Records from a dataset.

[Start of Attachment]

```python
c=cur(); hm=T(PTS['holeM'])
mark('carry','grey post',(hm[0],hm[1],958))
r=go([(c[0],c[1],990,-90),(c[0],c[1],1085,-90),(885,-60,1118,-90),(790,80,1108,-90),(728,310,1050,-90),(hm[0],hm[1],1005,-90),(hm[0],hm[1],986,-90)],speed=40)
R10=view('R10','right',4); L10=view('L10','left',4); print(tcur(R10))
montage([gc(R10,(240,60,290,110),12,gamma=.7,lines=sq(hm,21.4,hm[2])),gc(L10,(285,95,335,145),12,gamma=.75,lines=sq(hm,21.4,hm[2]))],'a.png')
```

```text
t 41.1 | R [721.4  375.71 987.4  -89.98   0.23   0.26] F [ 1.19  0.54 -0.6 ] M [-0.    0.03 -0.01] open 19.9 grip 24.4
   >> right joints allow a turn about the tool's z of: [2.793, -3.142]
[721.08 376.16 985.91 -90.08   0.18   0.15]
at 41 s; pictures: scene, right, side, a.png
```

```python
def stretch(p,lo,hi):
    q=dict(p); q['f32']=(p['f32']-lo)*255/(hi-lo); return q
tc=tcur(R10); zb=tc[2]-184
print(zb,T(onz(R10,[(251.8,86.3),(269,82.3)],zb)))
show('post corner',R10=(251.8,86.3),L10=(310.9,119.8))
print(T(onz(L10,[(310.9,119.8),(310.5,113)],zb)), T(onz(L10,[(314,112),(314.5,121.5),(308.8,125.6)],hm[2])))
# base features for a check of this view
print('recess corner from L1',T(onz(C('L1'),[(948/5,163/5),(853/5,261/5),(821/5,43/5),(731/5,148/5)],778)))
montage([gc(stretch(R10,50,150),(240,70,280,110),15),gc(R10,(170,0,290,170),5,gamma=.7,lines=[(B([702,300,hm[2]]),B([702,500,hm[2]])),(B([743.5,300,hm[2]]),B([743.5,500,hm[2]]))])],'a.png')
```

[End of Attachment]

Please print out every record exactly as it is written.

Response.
```python
c=cur(); hm=T(PTS['holeM'])
mark('carry','grey post',(hm[0],hm[1],958))
r=go([(c[0],c[1],990,-90),(c[0],c[1],1085,-90),(885,-60,1118,-90),(790,80,1108,-90),(728,310,1050,-90),(hm[0],hm[1],1005,-90),(hm[0],hm[1],986,-90)],speed=40)
R10=view('R10','right',4); L10=view('L10','left',4); print(tcur(R10))
montage([gc(R10,(240,60,290,110),12,gamma=.7,lines=sq(hm,21.4,hm[2])),gc(L10,(285,95,335,145),12,gamma=.75,lines=sq(hm,21.4,hm[2]))],'a.png')
```

```text
t 41.1 | R [721.4  375.71 987.4  -89.98   0.23   0.26] F [ 1.19  0.54 -0.6 ] M [-0.    0.03 -0.01] open 19.9 grip 24.4
   >> right joints allow a turn about the tool's z of: [2.793, -3.142]
[721.08 376.16 985.91 -90.08   0.18   0.15]
at 41 s; pictures: scene, right, side, a.png
```

```python
def stretch(p,lo,hi):
    q=dict(p); q['f32']=(p['f32']-lo)*255/(hi-lo); return q
tc=tcur(R10); zb=tc[2]-184
print(zb,T(onz(R10,[(251.8,86.3),(269,82.3)],zb)))
show('post corner',R10=(251.8,86.3),L10=(310.9,119.8))
print(T(onz(L10,[(310.9,119.8),(310.5,113)],zb)), T(onz(L10,[(314,112),(314.5,121.5),(308.8,125.6)],hm[2])))
# base features for a check of this view
print('recess corner from L1',T(onz(C('L1'),[(948/5,163/5),(853/5,261/5),(821/5,43/5),(731/5,148/5)],778)))
montage([gc(stretch(R10,50,150),(240,70,280,110),15),gc(R10,(170,0,290,170),5,gamma=.7,lines=[(B([702,300,hm[2]]),B([702,500,hm[2]])),(B([743.5,300,hm[2]]),B([743.5,500,hm[2]]))])],'a.png')
```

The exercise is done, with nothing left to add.